The terminal slotted plate portion 12 is intended to represent the conductor engaging portion of an electrical terminal 10 which is stamped and formed of conductive metallic sheet stock having spring properties such as brass, phosphor bronze, or beryllium copper. To give an appreciation of the relative sizes of things the wire 22 can represent a AWG table wherein the diameter of the conductor 24 is roughly 0.010 thousands of an inch with the outer diameter of the insulation 26 being 0.020 thousands of an inch. Slotted plate structures like that shown in FIG. 1 include a height H which is sufficient to define a slot S of depth SD allowing for the insertion of the conductor 22 as indicated in FIGS. 2, 3, and 4 with the conductor 22 being scrubbed by insertion in the slot S as it travels there along. The width dimension of the slot SW can be considered in the range between 40% to 80% of the diameter of the conductor 22. The beveled entry area at the top of plate portion 12 is rendered at an angle θ which is intended to guide or center insertion of the wire 22 so that the connector 24 ends up in the slot 18 without being cut off or unduly deformed or pinched.
FIG. 2 shows in side elevation, partially in section a typical installation tool 28 which contains a slot 30 which fits over plate portion 12 and is arranged to press the wire 22 down into the slot 18, as shown in FIGS. 3 and 4.
In accordance with IDC procedures the length of the slot SD in such that the conductor 24 can be moved there along for between 11/2 to 21/2 times the diameter 24 without bottoming the slot 18 so as to be unduly pinched or deformed and yet to get a good scrubbing and wiping action to remove, in the case of the embodiment heretofore discussed, oxide films on the conductor 24 by a mashing and inelastic deformation of the bulk of the conductor smearing, spearing and deforming the tin coating thereon and generally scrubbing the surfaces thereof along with the inner surfaces of the slot 18. FIG. 4A shows a kind of permanent deformation of conductor 24 which results from proper proportioning of the width SW of the slot 18 relative to the diameter of the conductor 24.
Thus far the disclosure heretofore given follows the general teachings of IDC practice outline in the previously cited publication concerning IDC. There is a distinction, however, with respect to the present invention relative to the thinking behind insulation displacement and its lies with the desired spring characteristics for IDC relative to the structure of the present invention.

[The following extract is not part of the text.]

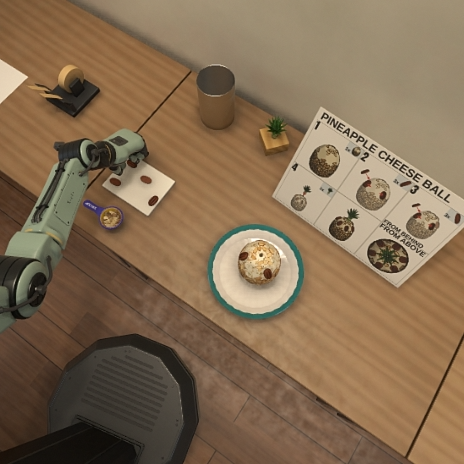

With IDC concepts the structure of plate 12 is designed to have dimensions H, T and SW such that when a conductor 24 is stuffed or forced into the slot 18, the plate 12 is elastically deformed transversally to the slot 18 to store energy and maintain a forceful engagement with the conductor 24 and the surfaces of slot 18 throughout the life of the resulting connection. What this means is that there was sufficient stored energy to accommodate the inelastic creep that results. If the plate 12 were perfectly rigid and gave not at all there would be no reserve energy and no follow up displacement to maintain the engagement with the wire or conductor 24, other than that within the conductor 24 itself which, because of its dimensions, is relatively less than could be stored in the plate 12.

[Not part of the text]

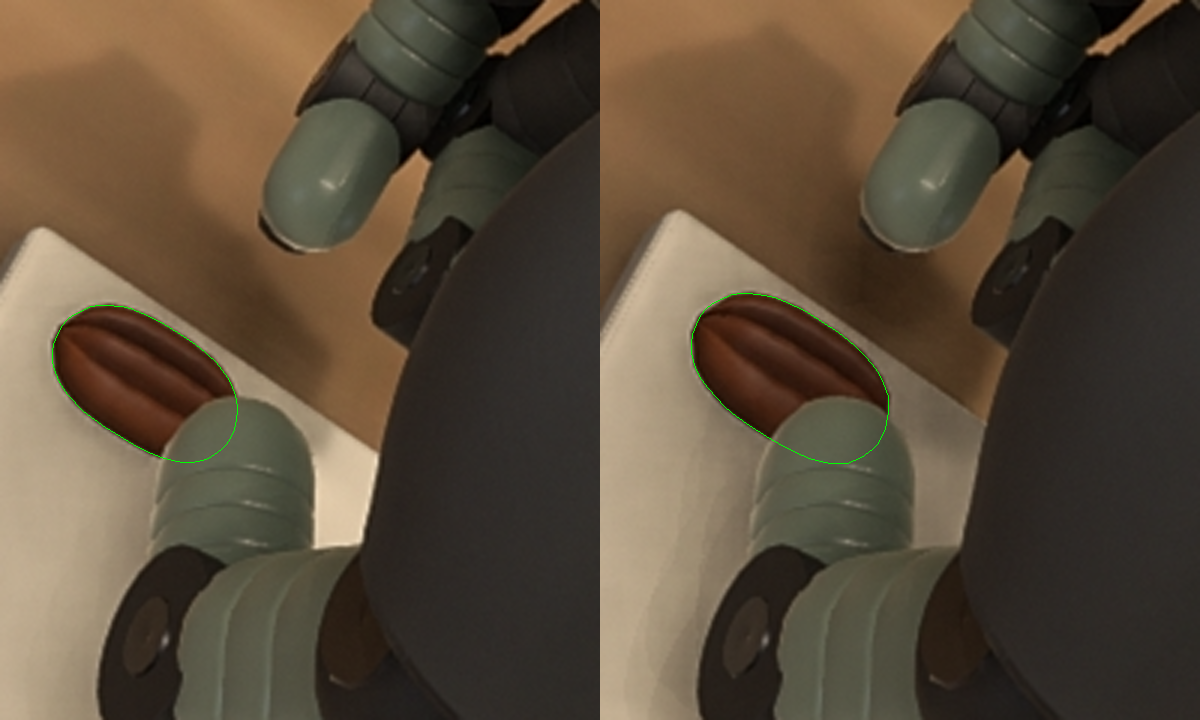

With respect to the present invention, the purpose of the slot 18 and plate 12 is to strip away insulation 26 or oxide films, to rub and scrub the relative engaging surfaces of conductor 24 and slot 18, and to fixture the conductor 24 within slot 18 in a firm manner. In the present invention, stored energy and displacement force from plate 12 to conductor 24 and the surfaces thereof is not only not necessary, but should be limited where possible and practical. The reason for this is that the present invention relates to a solder or eutectic joint and stored energy, once this is accomplished, can only create stresses which are undesirable. Of course, as part of the invention, it is necessary to have insulation displacement and wire deformation for oxide removal, scrubbing and cleaning of the slot and conductor surfaces and fixturing, plus adequate engagement for heat transfer and reflow. All of these mean than there must be some deformation and both elastic and inelastic deformation of not only the conductor 24, but of the plate 12. The point is that where IDC needs a structure which generates an appreciable residual spring force to follow through with creep, the basis of slotted beam structure, in the present invention and the interface perfected by practice in the present invention a more rigid structure is desired. Generally this can be accomplished by making H less, T greater and using harder material than with normal IDC practice.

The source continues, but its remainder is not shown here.